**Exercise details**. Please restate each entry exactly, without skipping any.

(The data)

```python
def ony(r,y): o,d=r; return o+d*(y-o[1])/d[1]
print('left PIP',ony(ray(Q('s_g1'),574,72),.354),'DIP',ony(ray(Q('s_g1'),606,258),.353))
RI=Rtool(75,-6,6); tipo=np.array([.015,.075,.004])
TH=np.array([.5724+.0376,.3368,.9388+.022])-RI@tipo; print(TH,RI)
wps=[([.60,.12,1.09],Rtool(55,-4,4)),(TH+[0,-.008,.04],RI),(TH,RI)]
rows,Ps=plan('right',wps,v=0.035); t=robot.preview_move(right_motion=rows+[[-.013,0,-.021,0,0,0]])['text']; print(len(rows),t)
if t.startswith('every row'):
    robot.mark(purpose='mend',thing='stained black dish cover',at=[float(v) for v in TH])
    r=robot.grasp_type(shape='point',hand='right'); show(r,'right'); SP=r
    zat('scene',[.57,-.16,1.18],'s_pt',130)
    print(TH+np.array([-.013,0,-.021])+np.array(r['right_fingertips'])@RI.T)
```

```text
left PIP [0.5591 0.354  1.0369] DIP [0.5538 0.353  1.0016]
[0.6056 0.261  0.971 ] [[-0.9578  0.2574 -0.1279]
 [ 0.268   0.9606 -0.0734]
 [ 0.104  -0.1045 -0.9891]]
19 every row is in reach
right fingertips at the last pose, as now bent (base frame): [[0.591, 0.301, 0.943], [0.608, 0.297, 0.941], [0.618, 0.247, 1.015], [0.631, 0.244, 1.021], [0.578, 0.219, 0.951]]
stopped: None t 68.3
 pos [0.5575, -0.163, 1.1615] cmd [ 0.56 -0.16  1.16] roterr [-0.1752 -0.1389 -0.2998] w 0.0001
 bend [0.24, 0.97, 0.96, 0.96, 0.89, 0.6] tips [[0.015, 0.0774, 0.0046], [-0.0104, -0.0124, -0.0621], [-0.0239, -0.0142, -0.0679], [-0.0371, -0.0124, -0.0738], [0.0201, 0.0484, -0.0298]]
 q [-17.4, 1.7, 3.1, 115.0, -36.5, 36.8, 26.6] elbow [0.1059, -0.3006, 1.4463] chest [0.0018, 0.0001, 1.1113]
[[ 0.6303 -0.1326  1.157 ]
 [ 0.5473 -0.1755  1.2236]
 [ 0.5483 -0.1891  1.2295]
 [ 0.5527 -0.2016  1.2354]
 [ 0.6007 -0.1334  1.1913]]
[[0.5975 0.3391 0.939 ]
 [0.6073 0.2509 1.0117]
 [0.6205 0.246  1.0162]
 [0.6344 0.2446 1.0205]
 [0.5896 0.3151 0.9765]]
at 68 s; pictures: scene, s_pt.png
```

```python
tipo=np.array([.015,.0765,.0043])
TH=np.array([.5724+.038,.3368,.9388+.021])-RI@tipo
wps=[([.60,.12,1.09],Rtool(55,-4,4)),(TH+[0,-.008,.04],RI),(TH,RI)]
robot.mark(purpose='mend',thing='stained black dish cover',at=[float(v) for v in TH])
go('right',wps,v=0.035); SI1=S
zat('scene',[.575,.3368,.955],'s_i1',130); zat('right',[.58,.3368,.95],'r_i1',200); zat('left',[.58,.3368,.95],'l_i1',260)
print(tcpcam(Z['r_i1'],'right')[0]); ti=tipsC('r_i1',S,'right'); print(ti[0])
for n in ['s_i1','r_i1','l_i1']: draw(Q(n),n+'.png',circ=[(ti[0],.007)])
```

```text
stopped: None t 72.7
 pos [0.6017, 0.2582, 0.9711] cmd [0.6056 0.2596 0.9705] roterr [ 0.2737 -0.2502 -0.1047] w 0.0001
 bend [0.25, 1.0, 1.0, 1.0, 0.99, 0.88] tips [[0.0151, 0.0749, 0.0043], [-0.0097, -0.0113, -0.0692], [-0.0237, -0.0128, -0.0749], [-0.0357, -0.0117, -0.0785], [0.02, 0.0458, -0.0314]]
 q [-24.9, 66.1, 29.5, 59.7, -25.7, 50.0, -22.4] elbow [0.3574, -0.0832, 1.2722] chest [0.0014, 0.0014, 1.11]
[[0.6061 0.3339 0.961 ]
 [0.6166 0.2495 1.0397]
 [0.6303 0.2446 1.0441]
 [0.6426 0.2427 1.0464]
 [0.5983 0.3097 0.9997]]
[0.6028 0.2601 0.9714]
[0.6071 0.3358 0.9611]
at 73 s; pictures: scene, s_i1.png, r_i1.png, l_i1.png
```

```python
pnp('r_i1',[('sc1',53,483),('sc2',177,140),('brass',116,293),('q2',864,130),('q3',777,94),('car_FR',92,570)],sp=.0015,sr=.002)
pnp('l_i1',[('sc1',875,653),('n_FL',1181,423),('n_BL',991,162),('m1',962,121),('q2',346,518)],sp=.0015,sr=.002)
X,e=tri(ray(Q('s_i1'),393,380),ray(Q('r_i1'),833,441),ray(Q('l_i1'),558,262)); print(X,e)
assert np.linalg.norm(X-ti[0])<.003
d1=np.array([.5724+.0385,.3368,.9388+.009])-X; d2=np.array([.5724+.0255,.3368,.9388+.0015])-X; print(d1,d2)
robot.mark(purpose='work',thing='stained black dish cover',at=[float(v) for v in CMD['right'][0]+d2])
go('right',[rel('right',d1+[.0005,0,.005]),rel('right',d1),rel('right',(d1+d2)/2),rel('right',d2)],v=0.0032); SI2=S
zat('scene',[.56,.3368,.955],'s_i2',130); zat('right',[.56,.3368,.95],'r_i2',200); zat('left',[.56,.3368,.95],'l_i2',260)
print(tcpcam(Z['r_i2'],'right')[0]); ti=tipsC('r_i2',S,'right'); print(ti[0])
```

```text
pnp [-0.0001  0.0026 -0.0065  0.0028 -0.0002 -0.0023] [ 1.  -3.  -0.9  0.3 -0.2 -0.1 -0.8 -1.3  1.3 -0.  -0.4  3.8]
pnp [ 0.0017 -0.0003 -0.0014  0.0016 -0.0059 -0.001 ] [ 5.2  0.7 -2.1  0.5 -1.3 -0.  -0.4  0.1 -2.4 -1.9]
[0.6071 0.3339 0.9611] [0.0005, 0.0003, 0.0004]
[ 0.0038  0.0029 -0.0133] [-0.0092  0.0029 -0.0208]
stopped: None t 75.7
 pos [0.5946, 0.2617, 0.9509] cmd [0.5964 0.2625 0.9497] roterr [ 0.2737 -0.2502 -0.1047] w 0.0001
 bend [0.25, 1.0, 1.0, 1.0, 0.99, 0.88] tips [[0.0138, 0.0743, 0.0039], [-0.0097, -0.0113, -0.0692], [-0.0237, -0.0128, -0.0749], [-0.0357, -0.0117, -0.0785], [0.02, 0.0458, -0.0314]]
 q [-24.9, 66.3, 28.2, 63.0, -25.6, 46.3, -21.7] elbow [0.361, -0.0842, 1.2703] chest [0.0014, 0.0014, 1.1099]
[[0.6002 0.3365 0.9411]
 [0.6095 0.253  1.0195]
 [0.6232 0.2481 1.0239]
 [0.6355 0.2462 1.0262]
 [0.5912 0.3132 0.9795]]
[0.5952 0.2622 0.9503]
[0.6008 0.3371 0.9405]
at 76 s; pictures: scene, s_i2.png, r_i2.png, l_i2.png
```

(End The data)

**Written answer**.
```python
def ony(r,y): o,d=r; return o+d*(y-o[1])/d[1]
print('left PIP',ony(ray(Q('s_g1'),574,72),.354),'DIP',ony(ray(Q('s_g1'),606,258),.353))
RI=Rtool(75,-6,6); tipo=np.array([.015,.075,.004])
TH=np.array([.5724+.0376,.3368,.9388+.022])-RI@tipo; print(TH,RI)
wps=[([.60,.12,1.09],Rtool(55,-4,4)),(TH+[0,-.008,.04],RI),(TH,RI)]
rows,Ps=plan('right',wps,v=0.035); t=robot.preview_move(right_motion=rows+[[-.013,0,-.021,0,0,0]])['text']; print(len(rows),t)
if t.startswith('every row'):
    robot.mark(purpose='mend',thing='stained black dish cover',at=[float(v) for v in TH])
    r=robot.grasp_type(shape='point',hand='right'); show(r,'right'); SP=r
    zat('scene',[.57,-.16,1.18],'s_pt',130)
    print(TH+np.array([-.013,0,-.021])+np.array(r['right_fingertips'])@RI.T)
```

```text
left PIP [0.5591 0.354  1.0369] DIP [0.5538 0.353  1.0016]
[0.6056 0.261  0.971 ] [[-0.9578  0.2574 -0.1279]
 [ 0.268   0.9606 -0.0734]
 [ 0.104  -0.1045 -0.9891]]
19 every row is in reach
right fingertips at the last pose, as now bent (base frame): [[0.591, 0.301, 0.943], [0.608, 0.297, 0.941], [0.618, 0.247, 1.015], [0.631, 0.244, 1.021], [0.578, 0.219, 0.951]]
stopped: None t 68.3
 pos [0.5575, -0.163, 1.1615] cmd [ 0.56 -0.16  1.16] roterr [-0.1752 -0.1389 -0.2998] w 0.0001
 bend [0.24, 0.97, 0.96, 0.96, 0.89, 0.6] tips [[0.015, 0.0774, 0.0046], [-0.0104, -0.0124, -0.0621], [-0.0239, -0.0142, -0.0679], [-0.0371, -0.0124, -0.0738], [0.0201, 0.0484, -0.0298]]
 q [-17.4, 1.7, 3.1, 115.0, -36.5, 36.8, 26.6] elbow [0.1059, -0.3006, 1.4463] chest [0.0018, 0.0001, 1.1113]
[[ 0.6303 -0.1326  1.157 ]
 [ 0.5473 -0.1755  1.2236]
 [ 0.5483 -0.1891  1.2295]
 [ 0.5527 -0.2016  1.2354]
 [ 0.6007 -0.1334  1.1913]]
[[0.5975 0.3391 0.939 ]
 [0.6073 0.2509 1.0117]
 [0.6205 0.246  1.0162]
 [0.6344 0.2446 1.0205]
 [0.5896 0.3151 0.9765]]
at 68 s; pictures: scene, s_pt.png
```

```python
tipo=np.array([.015,.0765,.0043])
TH=np.array([.5724+.038,.3368,.9388+.021])-RI@tipo
wps=[([.60,.12,1.09],Rtool(55,-4,4)),(TH+[0,-.008,.04],RI),(TH,RI)]
robot.mark(purpose='mend',thing='stained black dish cover',at=[float(v) for v in TH])
go('right',wps,v=0.035); SI1=S
zat('scene',[.575,.3368,.955],'s_i1',130); zat('right',[.58,.3368,.95],'r_i1',200); zat('left',[.58,.3368,.95],'l_i1',260)
print(tcpcam(Z['r_i1'],'right')[0]); ti=tipsC('r_i1',S,'right'); print(ti[0])
for n in ['s_i1','r_i1','l_i1']: draw(Q(n),n+'.png',circ=[(ti[0],.007)])
```

```text
stopped: None t 72.7
 pos [0.6017, 0.2582, 0.9711] cmd [0.6056 0.2596 0.9705] roterr [ 0.2737 -0.2502 -0.1047] w 0.0001
 bend [0.25, 1.0, 1.0, 1.0, 0.99, 0.88] tips [[0.0151, 0.0749, 0.0043], [-0.0097, -0.0113, -0.0692], [-0.0237, -0.0128, -0.0749], [-0.0357, -0.0117, -0.0785], [0.02, 0.0458, -0.0314]]
 q [-24.9, 66.1, 29.5, 59.7, -25.7, 50.0, -22.4] elbow [0.3574, -0.0832, 1.2722] chest [0.0014, 0.0014, 1.11]
[[0.6061 0.3339 0.961 ]
 [0.6166 0.2495 1.0397]
 [0.6303 0.2446 1.0441]
 [0.6426 0.2427 1.0464]
 [0.5983 0.3097 0.9997]]
[0.6028 0.2601 0.9714]
[0.6071 0.3358 0.9611]
at 73 s; pictures: scene, s_i1.png, r_i1.png, l_i1.png
```

```python
pnp('r_i1',[('sc1',53,483),('sc2',177,140),('brass',116,293),('q2',864,130),('q3',777,94),('car_FR',92,570)],sp=.0015,sr=.002)
pnp('l_i1',[('sc1',875,653),('n_FL',1181,423),('n_BL',991,162),('m1',962,121),('q2',346,518)],sp=.0015,sr=.002)
X,e=tri(ray(Q('s_i1'),393,380),ray(Q('r_i1'),833,441),ray(Q('l_i1'),558,262)); print(X,e)
assert np.linalg.norm(X-ti[0])<.003
d1=np.array([.5724+.0385,.3368,.9388+.009])-X; d2=np.array([.5724+.0255,.3368,.9388+.0015])-X; print(d1,d2)
robot.mark(purpose='work',thing='stained black dish cover',at=[float(v) for v in CMD['right'][0]+d2])
go('right',[rel('right',d1+[.0005,0,.005]),rel('right',d1),rel('right',(d1+d2)/2),rel('right',d2)],v=0.0032); SI2=S
zat('scene',[.56,.3368,.955],'s_i2',130); zat('right',[.56,.3368,.95],'r_i2',200); zat('left',[.56,.3368,.95],'l_i2',260)
print(tcpcam(Z['r_i2'],'right')[0]); ti=tipsC('r_i2',S,'right'); print(ti[0])
```

```text
pnp [-0.0001  0.0026 -0.0065  0.0028 -0.0002 -0.0023] [ 1.  -3.  -0.9  0.3 -0.2 -0.1 -0.8 -1.3  1.3 -0.  -0.4  3.8]
pnp [ 0.0017 -0.0003 -0.0014  0.0016 -0.0059 -0.001 ] [ 5.2  0.7 -2.1  0.5 -1.3 -0.  -0.4  0.1 -2.4 -1.9]
[0.6071 0.3339 0.9611] [0.0005, 0.0003, 0.0004]
[ 0.0038  0.0029 -0.0133] [-0.0092  0.0029 -0.0208]
stopped: None t 75.7
 pos [0.5946, 0.2617, 0.9509] cmd [0.5964 0.2625 0.9497] roterr [ 0.2737 -0.2502 -0.1047] w 0.0001
 bend [0.25, 1.0, 1.0, 1.0, 0.99, 0.88] tips [[0.0138, 0.0743, 0.0039], [-0.0097, -0.0113, -0.0692], [-0.0237, -0.0128, -0.0749], [-0.0357, -0.0117, -0.0785], [0.02, 0.0458, -0.0314]]
 q [-24.9, 66.3, 28.2, 63.0, -25.6, 46.3, -21.7] elbow [0.361, -0.0842, 1.2703] chest [0.0014, 0.0014, 1.1099]
[[0.6002 0.3365 0.9411]
 [0.6095 0.253  1.0195]
 [0.6232 0.2481 1.0239]
 [0.6355 0.2462 1.0262]
 [0.5912 0.3132 0.9795]]
[0.5952 0.2622 0.9503]
[0.6008 0.3371 0.9405]
at 76 s; pictures: scene, s_i2.png, r_i2.png, l_i2.png
```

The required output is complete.